🤖 AI Agents Weekly: Hyperagents, Multi-Agent Harness Design, Chroma Context-1, Composer 2, ARC-AGI-3, and More
Hyperagents, Multi-Agent Harness Design, Chroma Context-1, Composer 2, ARC-AGI-3, and More
In today’s issue:
Hyperagents: self-improving agents that improve how they improve
Anthropic publishes multi-agent harness design
Chroma ships Context-1 open-source search agent
Cursor releases Composer 2 technical report
ARC-AGI-3 launches with sub-1% AI scores
Codex ships plugins for Slack, Figma, Notion
Gemini 3.1 Flash Live enables realtime voice agents
Claude Code auto mode skips permissions safely
AI Scientist published in Nature
Anthropic Economic Index tracks learning curves
Junyang Lin frames reasoning vs. agentic thinking
Cohere ships open-source Transcribe model
Agent-to-agent pair programming with Claude and Codex
Claude Code ships cloud-scheduled tasks
Cursor builds Instant Grep for millisecond search
OpenSpace: self-evolving agent skills via MCP
And all the top AI dev news, papers, and tools.
Top Stories
Hyperagents: Self-Improving Agents That Improve How They Improve
A team from Microsoft Research, Oxford, and the University of British Columbia introduced Hyperagents, self-referential agents that integrate a task agent and a meta agent into a single editable program. Built on the Darwin Godel Machine framework, DGM-Hyperagents enable metacognitive self-modification where the system improves not just task performance but the very mechanism that generates future improvements.
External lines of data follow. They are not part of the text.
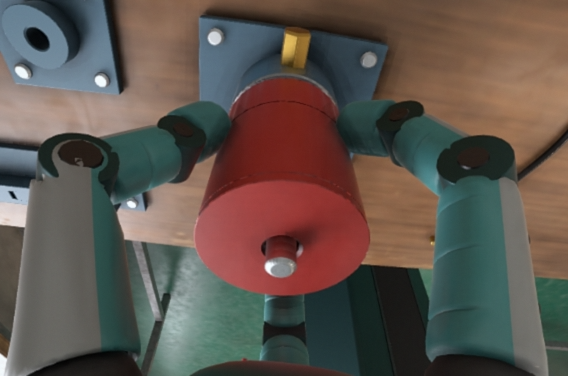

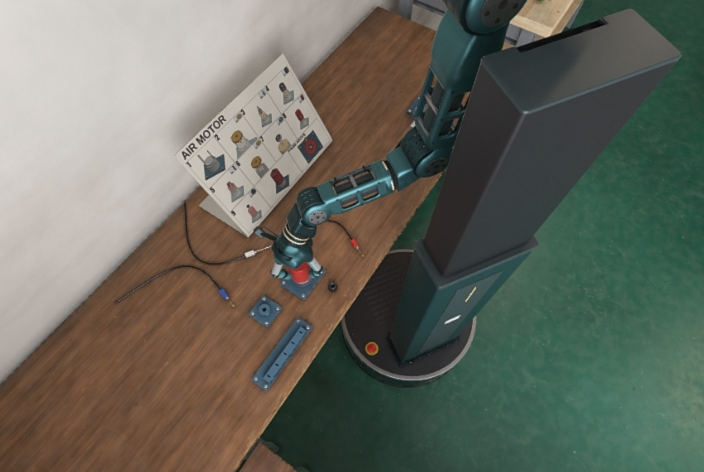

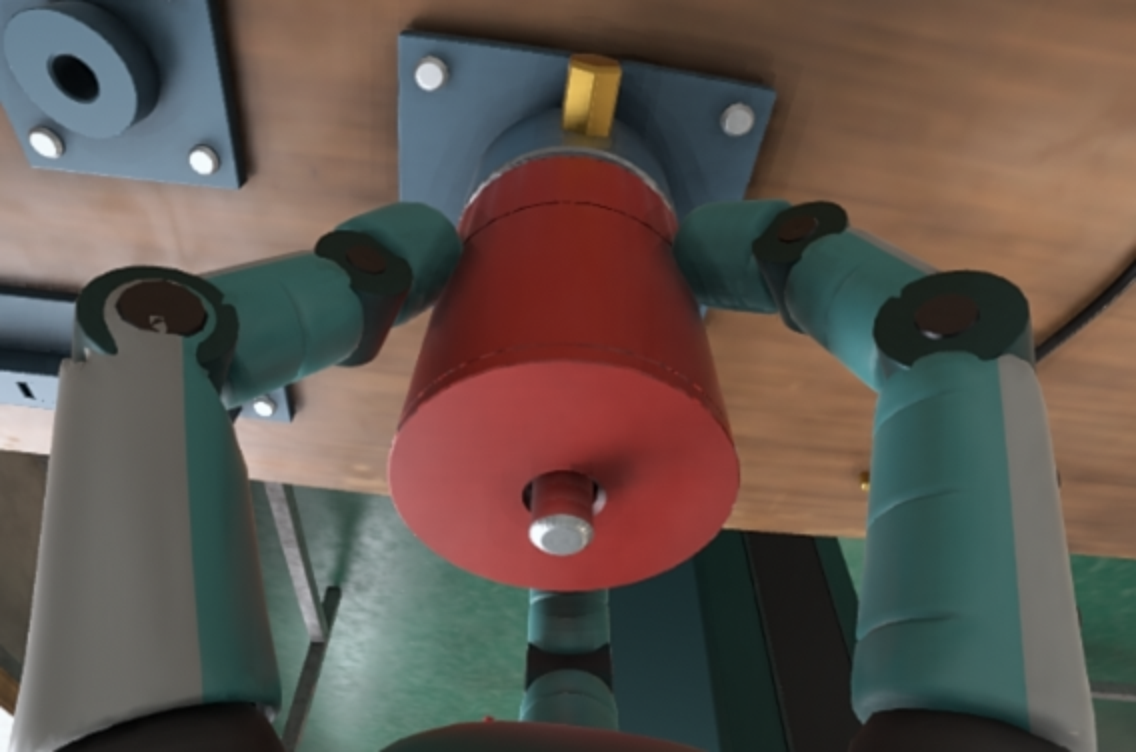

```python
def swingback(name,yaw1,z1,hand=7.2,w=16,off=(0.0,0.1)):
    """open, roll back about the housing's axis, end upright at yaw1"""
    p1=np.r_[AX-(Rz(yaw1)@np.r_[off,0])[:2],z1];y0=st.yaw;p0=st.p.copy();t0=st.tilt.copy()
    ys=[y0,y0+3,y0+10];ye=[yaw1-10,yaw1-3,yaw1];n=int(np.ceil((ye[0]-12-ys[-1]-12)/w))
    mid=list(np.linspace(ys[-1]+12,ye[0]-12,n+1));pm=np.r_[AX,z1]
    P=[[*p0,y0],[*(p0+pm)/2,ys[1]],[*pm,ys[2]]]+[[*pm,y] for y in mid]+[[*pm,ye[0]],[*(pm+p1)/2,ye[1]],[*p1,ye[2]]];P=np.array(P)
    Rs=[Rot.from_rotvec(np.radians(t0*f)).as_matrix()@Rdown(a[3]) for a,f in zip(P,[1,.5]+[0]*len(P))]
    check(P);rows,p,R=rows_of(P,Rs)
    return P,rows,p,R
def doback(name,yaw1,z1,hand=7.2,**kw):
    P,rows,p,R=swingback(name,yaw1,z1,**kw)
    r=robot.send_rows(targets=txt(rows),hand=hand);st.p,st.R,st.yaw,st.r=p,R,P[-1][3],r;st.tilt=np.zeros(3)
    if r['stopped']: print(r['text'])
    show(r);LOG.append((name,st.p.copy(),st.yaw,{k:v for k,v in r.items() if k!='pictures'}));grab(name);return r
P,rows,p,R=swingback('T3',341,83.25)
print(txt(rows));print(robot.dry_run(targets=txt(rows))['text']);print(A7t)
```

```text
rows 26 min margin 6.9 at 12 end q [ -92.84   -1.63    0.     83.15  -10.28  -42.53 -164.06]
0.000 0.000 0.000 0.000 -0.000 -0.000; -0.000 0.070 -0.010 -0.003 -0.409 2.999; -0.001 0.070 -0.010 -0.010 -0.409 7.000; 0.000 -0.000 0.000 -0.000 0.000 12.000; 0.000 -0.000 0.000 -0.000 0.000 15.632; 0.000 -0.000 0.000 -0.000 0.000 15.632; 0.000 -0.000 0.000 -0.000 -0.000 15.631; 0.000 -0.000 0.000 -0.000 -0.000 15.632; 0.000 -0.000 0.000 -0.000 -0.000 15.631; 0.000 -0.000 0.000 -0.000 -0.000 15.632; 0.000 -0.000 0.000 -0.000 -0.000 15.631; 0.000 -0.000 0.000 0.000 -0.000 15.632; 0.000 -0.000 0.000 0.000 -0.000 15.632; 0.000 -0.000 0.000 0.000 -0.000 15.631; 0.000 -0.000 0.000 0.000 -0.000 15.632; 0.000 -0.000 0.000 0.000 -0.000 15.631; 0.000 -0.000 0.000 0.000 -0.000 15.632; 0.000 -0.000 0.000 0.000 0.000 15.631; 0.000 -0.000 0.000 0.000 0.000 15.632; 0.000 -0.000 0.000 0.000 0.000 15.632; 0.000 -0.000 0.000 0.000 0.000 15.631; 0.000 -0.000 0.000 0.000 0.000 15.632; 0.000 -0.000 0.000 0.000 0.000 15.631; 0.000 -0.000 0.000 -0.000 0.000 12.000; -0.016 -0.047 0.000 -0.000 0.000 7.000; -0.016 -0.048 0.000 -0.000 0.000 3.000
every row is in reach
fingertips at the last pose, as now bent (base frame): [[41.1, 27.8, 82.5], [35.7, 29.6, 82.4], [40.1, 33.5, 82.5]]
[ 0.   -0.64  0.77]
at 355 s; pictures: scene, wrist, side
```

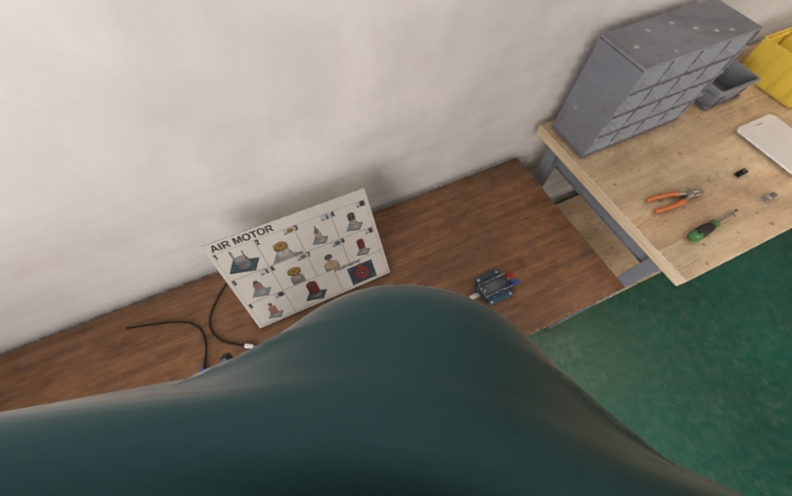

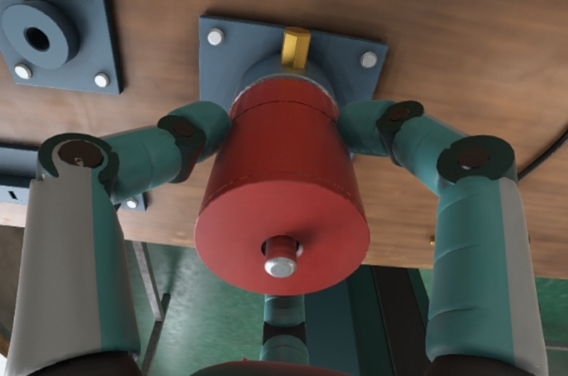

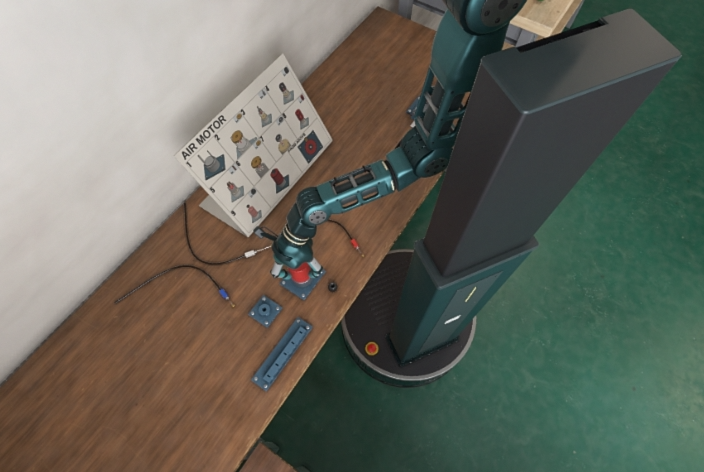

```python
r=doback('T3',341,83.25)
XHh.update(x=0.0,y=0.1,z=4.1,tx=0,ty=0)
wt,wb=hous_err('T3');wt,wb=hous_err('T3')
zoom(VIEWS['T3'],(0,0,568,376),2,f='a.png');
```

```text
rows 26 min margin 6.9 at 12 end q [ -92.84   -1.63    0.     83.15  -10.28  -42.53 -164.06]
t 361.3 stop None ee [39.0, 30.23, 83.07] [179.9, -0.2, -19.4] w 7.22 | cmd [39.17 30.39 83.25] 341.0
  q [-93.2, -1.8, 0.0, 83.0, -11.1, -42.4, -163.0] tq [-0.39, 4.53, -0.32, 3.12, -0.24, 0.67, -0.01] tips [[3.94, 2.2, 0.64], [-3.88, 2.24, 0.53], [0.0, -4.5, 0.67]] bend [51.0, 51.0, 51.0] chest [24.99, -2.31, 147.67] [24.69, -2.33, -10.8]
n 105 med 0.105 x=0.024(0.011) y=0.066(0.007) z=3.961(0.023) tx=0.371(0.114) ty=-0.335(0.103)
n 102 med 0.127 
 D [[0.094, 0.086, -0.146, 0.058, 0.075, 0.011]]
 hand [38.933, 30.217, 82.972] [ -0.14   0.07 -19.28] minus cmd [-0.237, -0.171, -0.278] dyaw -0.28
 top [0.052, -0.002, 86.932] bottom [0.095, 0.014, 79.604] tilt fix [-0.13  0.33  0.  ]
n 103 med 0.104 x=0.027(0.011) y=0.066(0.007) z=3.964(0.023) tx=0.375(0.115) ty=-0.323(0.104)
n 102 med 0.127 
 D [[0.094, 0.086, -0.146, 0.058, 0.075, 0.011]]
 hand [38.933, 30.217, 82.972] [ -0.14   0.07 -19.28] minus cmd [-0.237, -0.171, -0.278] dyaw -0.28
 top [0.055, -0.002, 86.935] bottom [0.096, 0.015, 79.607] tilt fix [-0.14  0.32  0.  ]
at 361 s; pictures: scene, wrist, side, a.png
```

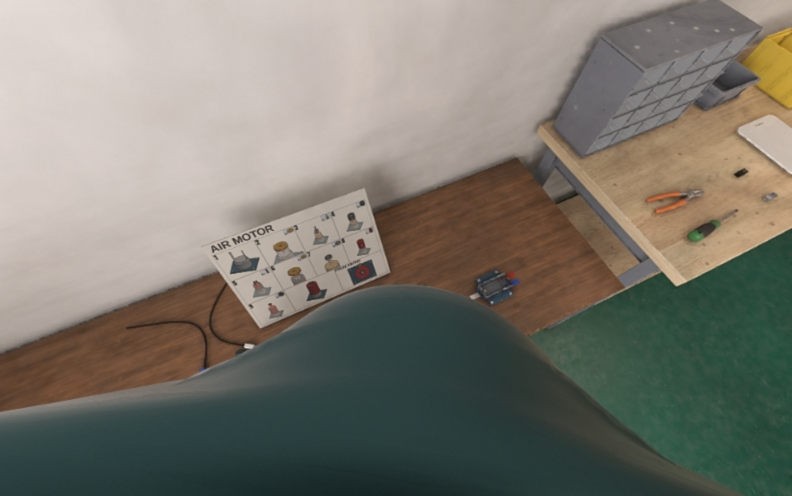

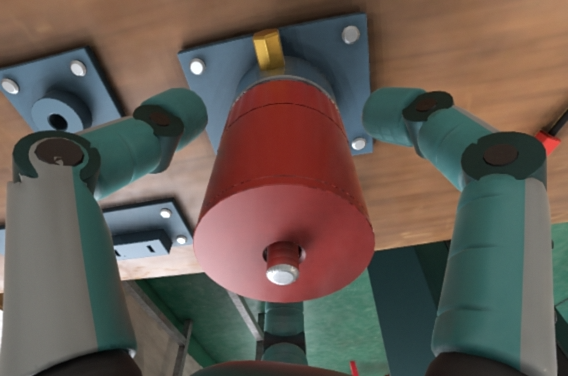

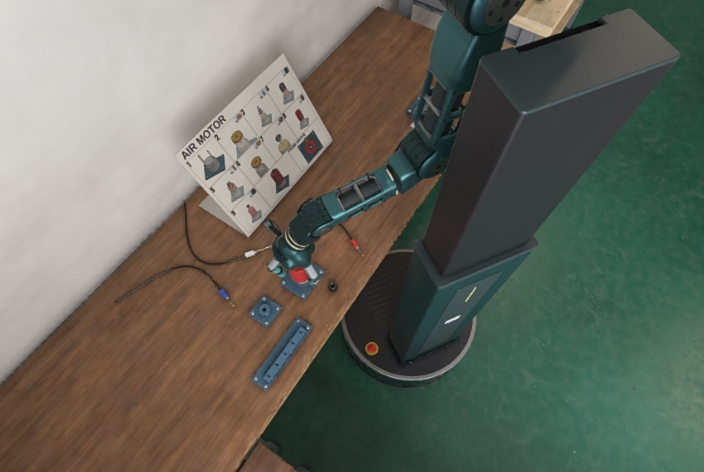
Recursive self-improvement: Unlike standard self-improving systems that optimize task-level behavior, Hyperagents make the improvement procedure itself editable. The meta agent can rewrite its own modification strategy, enabling compounding gains across successive runs.
Domain-general design: The framework eliminates domain-specific alignment assumptions found in prior self-improving systems. By operating over editable code rather than domain-locked prompts, Hyperagents generalize self-improvement to any computable task.
Transferable meta-level gains: Improvements discovered in one domain, such as memory management and performance tracking routines, persist and transfer when the agent is deployed on entirely different problem types, suggesting durable architectural gains rather than task-specific shortcuts.
Outperforms prior self-improving systems: DGM-Hyperagents consistently outperform both non-self-improving baselines and prior self-improving agents across diverse evaluation domains, with performance continuing to increase over longer run horizons.
Multi-Agent Harness Design for Long-Running Apps
Anthropic published a detailed engineering blog on how it uses a multi-agent harness to push Claude further in frontend design and long-running autonomous software engineering. The architecture separates generation from evaluation using a GAN-inspired system, with specialized planner, generator, and evaluator agents operating in fresh context windows.
Three-agent architecture: A Planner expands brief prompts into detailed product specifications, a Generator implements features incrementally using React, FastAPI, and SQLite, and an Evaluator tests functionality using Playwright against agreed contracts.
Separation of concerns: Separating the agent doing the work from the agent judging it proved to be the strongest lever for improving output quality, more tractable than making agents self-critical within a single context.
Fresh context windows: Rather than relying on context compaction alone, the harness gives each agent a clean context window per iteration, eliminating “context anxiety” where models prematurely wrap up long tasks.
Quality at cost: A complex retro game maker built with the full harness demonstrated substantially better quality than solo attempts, with working features, coherent design, and integrated AI capabilities, despite 20x higher costs.